Electromotive entrainment of charge and heat currents in graphene

TL;DR

This paper presents a hydrodynamic theory describing how traveling waves induce charge and heat currents in graphene near charge neutrality, revealing wave-driven heat entrainment and conductance enhancement.

Contribution

It introduces a novel hydrodynamic framework for charge and heat transport in graphene under traveling wave excitation, with explicit analytic expressions.

Findings

Heat is entrained by waves without net charge transfer at neutrality.

Device conductance is increased by traveling waves.

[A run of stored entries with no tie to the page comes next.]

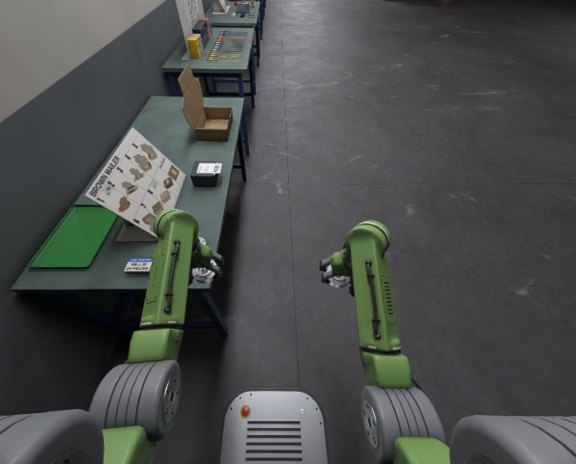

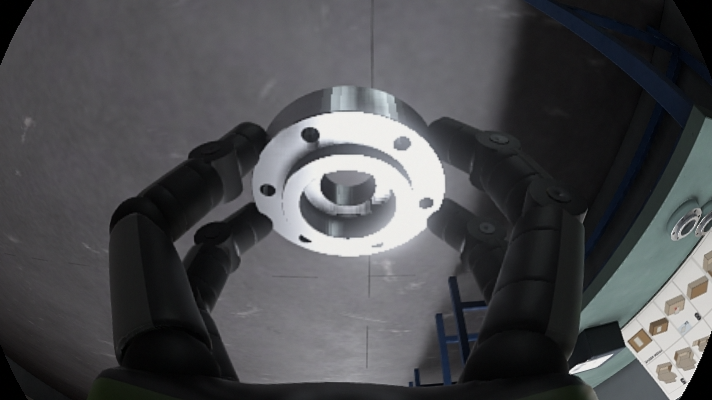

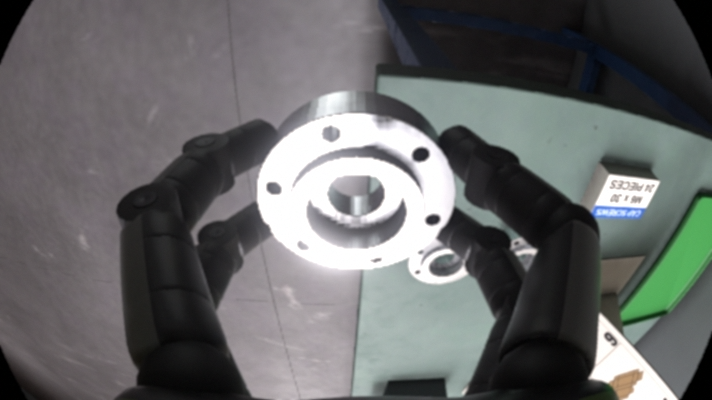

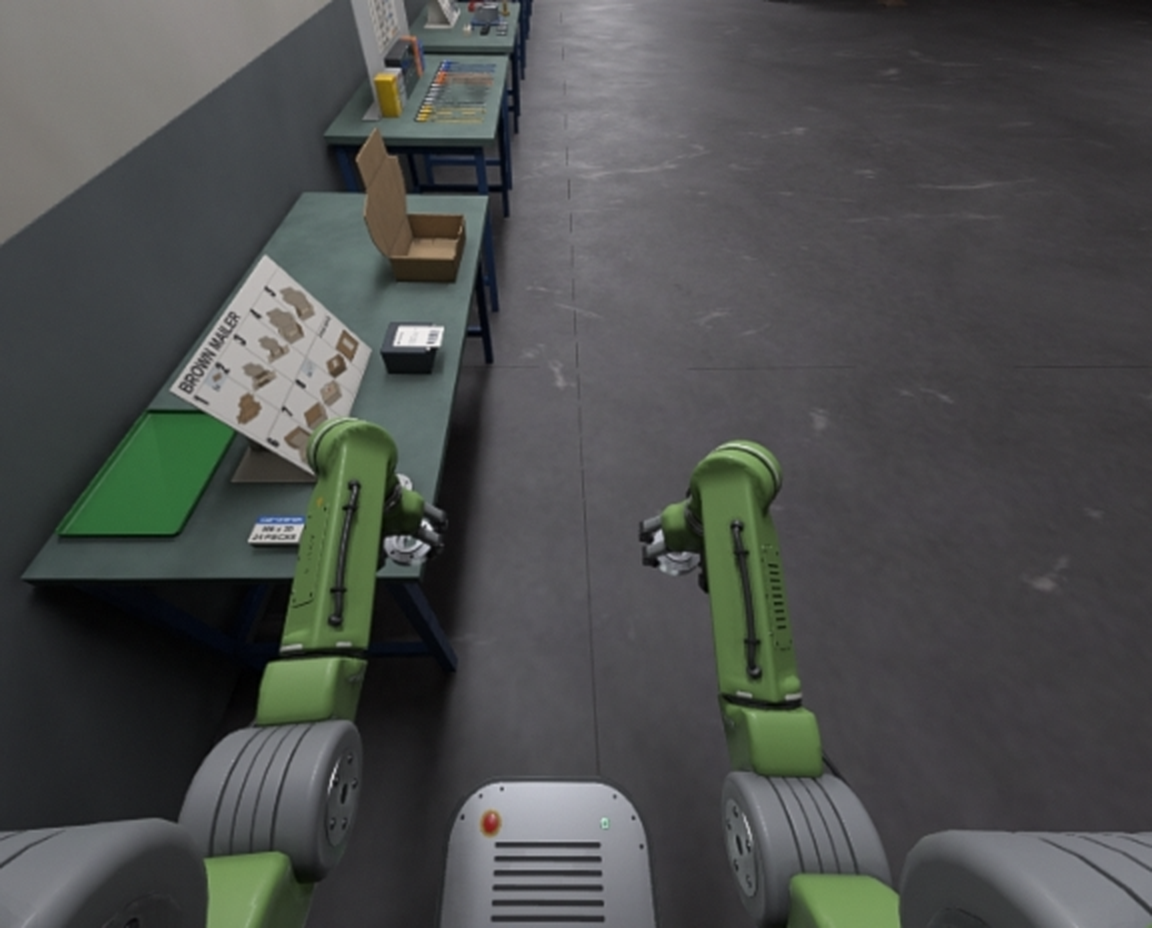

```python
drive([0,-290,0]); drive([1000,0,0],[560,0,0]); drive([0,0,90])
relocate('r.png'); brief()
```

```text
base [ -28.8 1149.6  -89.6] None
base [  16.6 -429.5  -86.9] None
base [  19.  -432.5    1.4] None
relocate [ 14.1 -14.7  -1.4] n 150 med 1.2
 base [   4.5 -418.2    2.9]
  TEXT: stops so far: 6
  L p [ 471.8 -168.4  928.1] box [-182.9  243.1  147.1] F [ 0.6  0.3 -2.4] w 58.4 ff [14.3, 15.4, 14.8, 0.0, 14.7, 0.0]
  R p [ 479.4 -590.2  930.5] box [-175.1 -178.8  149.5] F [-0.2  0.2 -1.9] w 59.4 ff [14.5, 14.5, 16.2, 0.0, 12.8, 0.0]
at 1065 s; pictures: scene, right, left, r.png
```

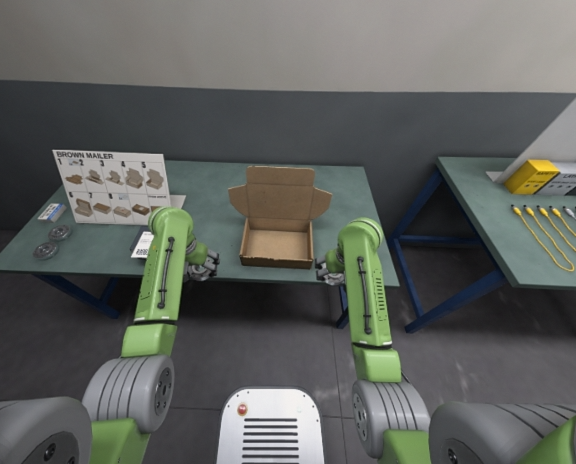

Wave-induced charge currents occur without DC bias away from neutrality.

Abstract

We develop a hydrodynamic theory of charge and heat currents induced by traveling waves, such as surface acoustic waves, in graphene devices near charge neutrality. The currents depend on the intrinsic conductivity and viscosity of the electron liquid, the disorder strength, and the geometry of the device. We obtain analytic expressions for the heat and charge currents to second order in the wave amplitude for Hall-bar devices. At charge neutrality and in the absence of DC bias, the heat content is entrained by the wave in the absence of net charge transfer. At the same time, device conductance is enhanced by the wave. Away from charge neutrality, the transport charge current induced by the wave arises in the absence of a DC bias.